Bharti Airtel Moderates Salary Hikes in FY25 Amid Focus on Capex Discipline and Tariff Repair
Bharti Airtel has lowered its employee salary increments to 8% for FY25 while reporting a 10.4% revenue growth. The company is also emphasising disciplined capital expenditure management and exploring tariff adjustments for sustainable growth.
Bharti Airtel has adjusted its employee salary increments for the fiscal year 2025. The average salary increase has been reduced to 8% from the previous year's 8.7%, as outlined in the company's annual report. Despite this moderation, Bharti Airtel's consolidated revenue grew by 10.4% to ₹1.7 trillion in FY25, achieving a record-high revenue market share of 40% in mobile services.
Gopal Vittal, vice chairman and managing director, received a 9% salary hike, earning ₹20.2 crore in FY25. This follows increases of over 10% in both FY24 and FY23. Sunil Bharti Mittal, the chairman, saw his pay rise by 0.9% to ₹32.5 crore. Meanwhile, Soumen Ray, the chief financial officer, experienced a 9.5% increase in his salary to ₹6.2 crore.
Employee Remuneration Trends
The median remuneration for employees not on the board or key managerial personnel has declined over the past two years. In FY25, it fell by 3.95%, following a 5.6% drop in FY24. For male employees, median remuneration was ₹8.38 lakh, while female employees earned ₹8.17 lakh in FY25.
Airtel attributed these changes to shifts in employee roles and internal transitions within the group rather than any negative impact on overall compensation philosophy or actual remuneration levels.

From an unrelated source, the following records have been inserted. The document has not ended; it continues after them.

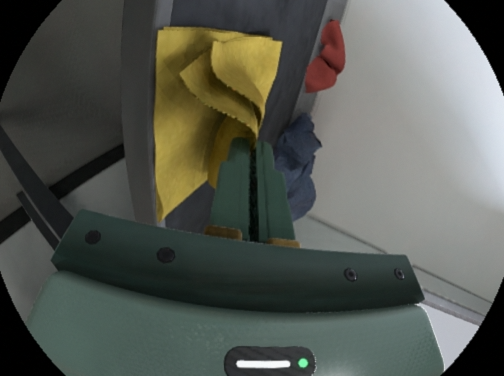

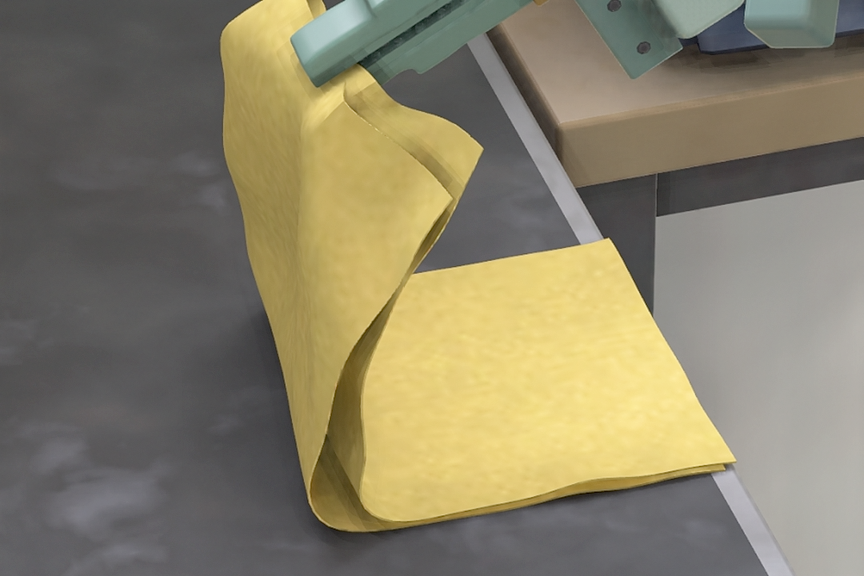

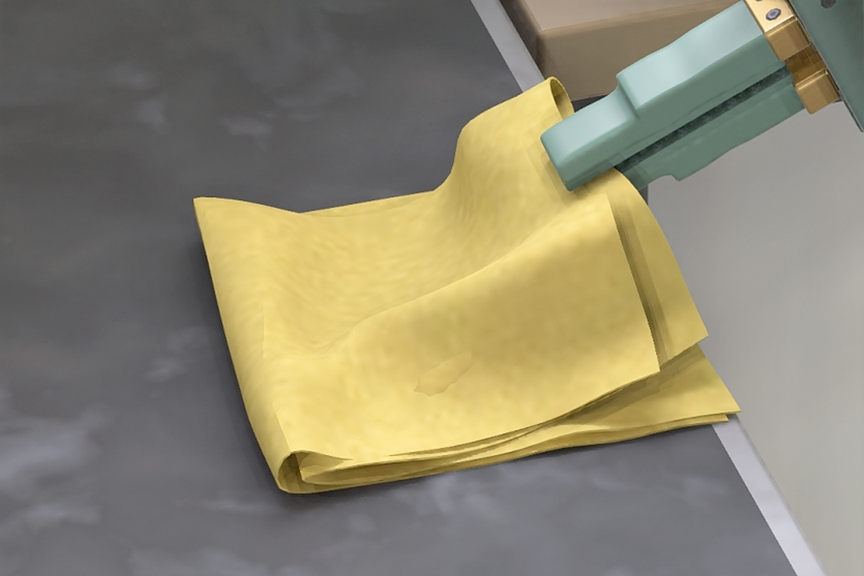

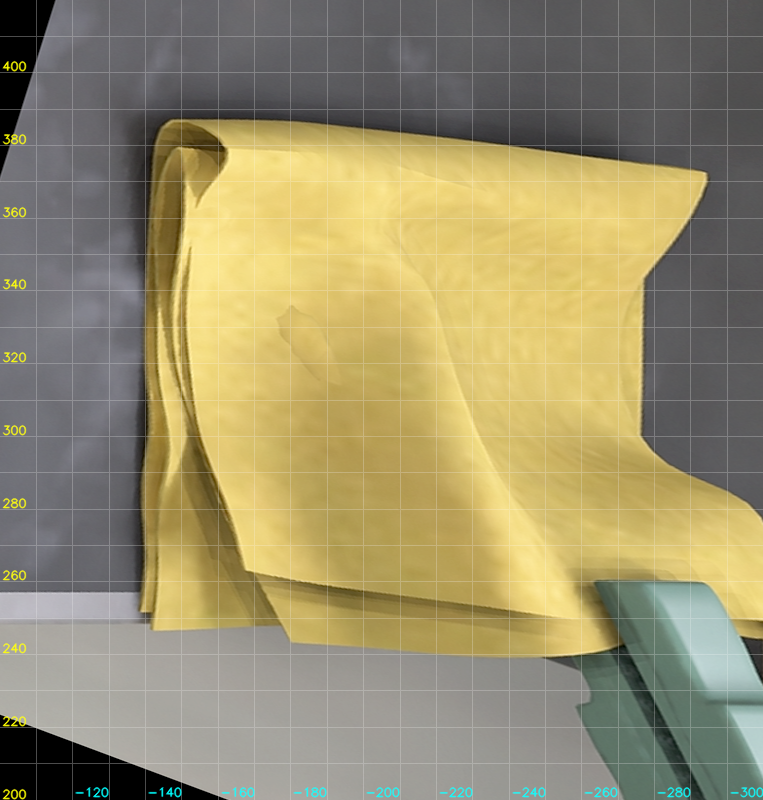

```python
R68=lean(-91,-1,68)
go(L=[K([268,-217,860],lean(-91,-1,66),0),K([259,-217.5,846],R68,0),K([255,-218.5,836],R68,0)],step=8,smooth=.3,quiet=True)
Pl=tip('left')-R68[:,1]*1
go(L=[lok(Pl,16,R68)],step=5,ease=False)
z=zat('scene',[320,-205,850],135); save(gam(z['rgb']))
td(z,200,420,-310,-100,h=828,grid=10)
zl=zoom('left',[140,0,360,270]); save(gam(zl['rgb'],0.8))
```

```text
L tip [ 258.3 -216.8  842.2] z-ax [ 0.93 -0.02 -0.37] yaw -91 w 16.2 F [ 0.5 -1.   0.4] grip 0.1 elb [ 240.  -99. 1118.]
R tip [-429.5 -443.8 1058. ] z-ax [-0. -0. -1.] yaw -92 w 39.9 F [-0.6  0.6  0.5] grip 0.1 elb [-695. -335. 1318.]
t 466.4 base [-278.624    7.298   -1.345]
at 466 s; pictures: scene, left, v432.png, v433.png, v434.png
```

Capital Expenditure Strategy
Following significant capital expenditure on its 5G rollout, Airtel is now focusing on disciplined capex management to ensure long-term value creation. Over five years, Airtel invested over ₹1.6 trillion in digital infrastructure expansion.
In FY25, Airtel's capital expenditure amounted to ₹30,300 crore compared to ₹33,300 crore in FY24 and more than ₹40,000 crore in FY23.
Financial Commitments and Tariff Adjustments
Airtel generated an operating free cash flow of ₹55,300 crore and paid ₹37,300 crore towards licence fees and spectrum use charges to the government. Additionally, it settled ₹28,900 crore for spectrum obligations.
"Our focus remains on growing our postpaid base," Vittal stated in the annual report while highlighting the need for further tariff adjustments to enhance return on capital employed sustainably.
The company spent ₹6,309 crore on employee benefits during FY25—about 3.6% of its revenue from operations—up from ₹5,323 crore the previous year.
Airtel had a workforce of 20,310 employees on roll and 73,929 contractual workers at March's end compared to 19,198 employees on roll and 65,446 contractual workers in FY24.
Mittal noted that Airtel is prepared for a transition to standalone 5G networks when it becomes mainstream technology while continuing pilot testing.